Absolute Hodge implies Galois invariant?

Question

Let $X$ be an Abelian variety defined over a number field $K$, suppose that it has a good reduction over a fine place $\mathfrak{p}$ of $K$. Let $G_{\mathfrak{p}}$ be the local Galois group for $K_{\mathfrak{p}}$. Let $s$ be a Hodge cycle in $H^n_{B}(X^{an}, \mathbb{Q})$, the Betti cohomology. By comparison theorem there is a canonical isomorphism $H^n_{B}(X^{an}, \mathbb{Q})\otimes \mathbb{Q}_p\cong H^n_{et}(X,\mathbb{Q}_p)$, where the right hand side of the equation is the etale cohomology. So via this isomorphism, $s$ corresponds to a etale cycle $s_{et}$. Then Does Deligne's absolute Hodge theory implies that $s_{et}$ is fixed by a finite index subgroup of $G_{\mathfrak{p}}$.

Answer 1

This is Proposition 2.9(b) of Deligne's 1982 notes.

Answer 2

I guess $X = A$, and for the étale cohomology you change base to $\bar{K}$. The answer is then: yes, by definition. (At first, Deligne–Milne define absolute Hodge cycles over algebraically closed fields. Then, for general fields, they ask the étale component to be Galois invariant.)

Let $\mathrm{MT}$ denote the Mumford–Tate group of $H_{B}^{n}(X^{an},\mathbb{Q})$. Then $s$ is invariant under $\mathrm{MT}$. Let $G_{p}^{\circ}$ be the connected component of the Zariski closure of the image of the Galois group under the representation on $H_{et}^{n}(X_{\bar{K}}, \mathbb{Q}_{p})$.

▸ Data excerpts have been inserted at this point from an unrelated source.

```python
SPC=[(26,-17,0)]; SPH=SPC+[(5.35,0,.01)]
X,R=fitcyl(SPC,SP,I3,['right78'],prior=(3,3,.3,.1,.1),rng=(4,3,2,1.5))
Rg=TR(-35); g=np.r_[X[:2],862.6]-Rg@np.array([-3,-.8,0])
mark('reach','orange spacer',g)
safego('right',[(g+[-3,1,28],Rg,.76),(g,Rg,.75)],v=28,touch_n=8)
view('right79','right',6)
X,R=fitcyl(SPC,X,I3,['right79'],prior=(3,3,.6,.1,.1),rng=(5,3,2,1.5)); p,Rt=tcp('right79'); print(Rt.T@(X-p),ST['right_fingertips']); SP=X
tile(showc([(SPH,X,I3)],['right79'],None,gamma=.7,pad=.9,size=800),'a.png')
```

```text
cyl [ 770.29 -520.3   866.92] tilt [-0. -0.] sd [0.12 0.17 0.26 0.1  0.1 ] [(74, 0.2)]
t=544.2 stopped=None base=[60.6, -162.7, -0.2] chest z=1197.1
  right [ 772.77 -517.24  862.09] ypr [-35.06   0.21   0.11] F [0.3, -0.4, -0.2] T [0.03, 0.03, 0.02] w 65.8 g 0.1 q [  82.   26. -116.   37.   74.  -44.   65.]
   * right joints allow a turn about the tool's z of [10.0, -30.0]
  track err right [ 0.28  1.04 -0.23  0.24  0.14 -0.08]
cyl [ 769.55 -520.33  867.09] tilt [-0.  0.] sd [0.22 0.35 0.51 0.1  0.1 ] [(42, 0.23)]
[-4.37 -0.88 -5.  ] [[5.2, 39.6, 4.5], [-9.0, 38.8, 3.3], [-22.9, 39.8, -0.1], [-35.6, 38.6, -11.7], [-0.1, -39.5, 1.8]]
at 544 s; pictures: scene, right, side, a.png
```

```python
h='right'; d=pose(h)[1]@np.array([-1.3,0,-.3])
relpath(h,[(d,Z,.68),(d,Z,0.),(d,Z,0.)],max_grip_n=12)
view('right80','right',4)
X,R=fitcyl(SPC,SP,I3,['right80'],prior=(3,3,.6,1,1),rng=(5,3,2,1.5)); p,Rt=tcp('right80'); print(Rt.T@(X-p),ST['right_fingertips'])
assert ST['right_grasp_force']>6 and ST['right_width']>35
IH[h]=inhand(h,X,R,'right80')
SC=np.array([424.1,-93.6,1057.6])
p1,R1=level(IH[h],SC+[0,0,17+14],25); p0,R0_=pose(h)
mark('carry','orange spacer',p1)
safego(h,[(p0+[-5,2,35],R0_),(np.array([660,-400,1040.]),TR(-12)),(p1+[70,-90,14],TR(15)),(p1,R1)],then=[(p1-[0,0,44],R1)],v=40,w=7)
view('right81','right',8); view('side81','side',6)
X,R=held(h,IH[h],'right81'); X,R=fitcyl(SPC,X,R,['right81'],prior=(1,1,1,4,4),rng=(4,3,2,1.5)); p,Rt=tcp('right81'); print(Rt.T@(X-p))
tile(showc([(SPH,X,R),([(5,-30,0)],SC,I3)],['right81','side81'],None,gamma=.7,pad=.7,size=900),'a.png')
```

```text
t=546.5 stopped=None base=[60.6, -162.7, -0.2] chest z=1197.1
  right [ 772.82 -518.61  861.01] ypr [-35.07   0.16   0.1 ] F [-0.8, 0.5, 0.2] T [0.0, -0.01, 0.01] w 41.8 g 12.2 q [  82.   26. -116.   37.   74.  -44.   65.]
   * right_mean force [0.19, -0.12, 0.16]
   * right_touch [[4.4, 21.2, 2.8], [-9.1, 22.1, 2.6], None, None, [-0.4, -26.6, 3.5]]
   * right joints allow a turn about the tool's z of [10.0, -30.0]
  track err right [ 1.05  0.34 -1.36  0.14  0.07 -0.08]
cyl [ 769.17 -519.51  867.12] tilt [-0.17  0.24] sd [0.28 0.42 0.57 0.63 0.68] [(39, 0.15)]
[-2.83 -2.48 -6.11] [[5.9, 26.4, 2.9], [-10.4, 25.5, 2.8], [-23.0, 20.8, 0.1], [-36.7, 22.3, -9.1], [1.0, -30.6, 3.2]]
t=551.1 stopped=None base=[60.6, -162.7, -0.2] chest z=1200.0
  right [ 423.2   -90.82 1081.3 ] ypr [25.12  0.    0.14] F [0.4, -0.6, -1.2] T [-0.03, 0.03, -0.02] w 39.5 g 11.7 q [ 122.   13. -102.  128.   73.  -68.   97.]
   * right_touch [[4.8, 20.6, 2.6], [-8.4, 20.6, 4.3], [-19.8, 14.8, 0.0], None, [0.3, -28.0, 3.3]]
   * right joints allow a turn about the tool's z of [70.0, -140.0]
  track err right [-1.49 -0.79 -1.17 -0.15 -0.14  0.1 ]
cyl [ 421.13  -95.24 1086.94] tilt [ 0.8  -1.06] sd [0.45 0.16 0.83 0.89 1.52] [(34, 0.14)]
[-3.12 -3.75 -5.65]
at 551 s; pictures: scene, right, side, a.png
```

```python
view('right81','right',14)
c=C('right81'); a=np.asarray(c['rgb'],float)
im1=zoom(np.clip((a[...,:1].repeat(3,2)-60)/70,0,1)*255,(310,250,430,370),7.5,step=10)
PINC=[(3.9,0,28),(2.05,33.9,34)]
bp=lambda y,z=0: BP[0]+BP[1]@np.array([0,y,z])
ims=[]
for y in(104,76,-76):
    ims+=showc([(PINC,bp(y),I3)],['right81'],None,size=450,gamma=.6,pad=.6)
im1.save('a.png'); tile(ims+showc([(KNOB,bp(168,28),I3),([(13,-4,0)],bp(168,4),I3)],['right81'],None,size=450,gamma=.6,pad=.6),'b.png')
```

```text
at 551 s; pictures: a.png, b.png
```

Using the fact that the étale component of absolute Hodge cycles is Galois invariant, we get the following corollary: Deligne's theorem shows (for abelian varieties) that Hodge = absolute Hodge, hence $$G_{\mathfrak{p}} \subset \mathrm{MT} \otimes_{\mathbb{Q}} \mathbb{Q}_{p}.$$ This is precisely because the group $G_{p}^{\circ}$ must fix at least all the étale components of the absolute Hodge cycles (which, by the theorem are precisely the $\mathrm{MT}$-invariants).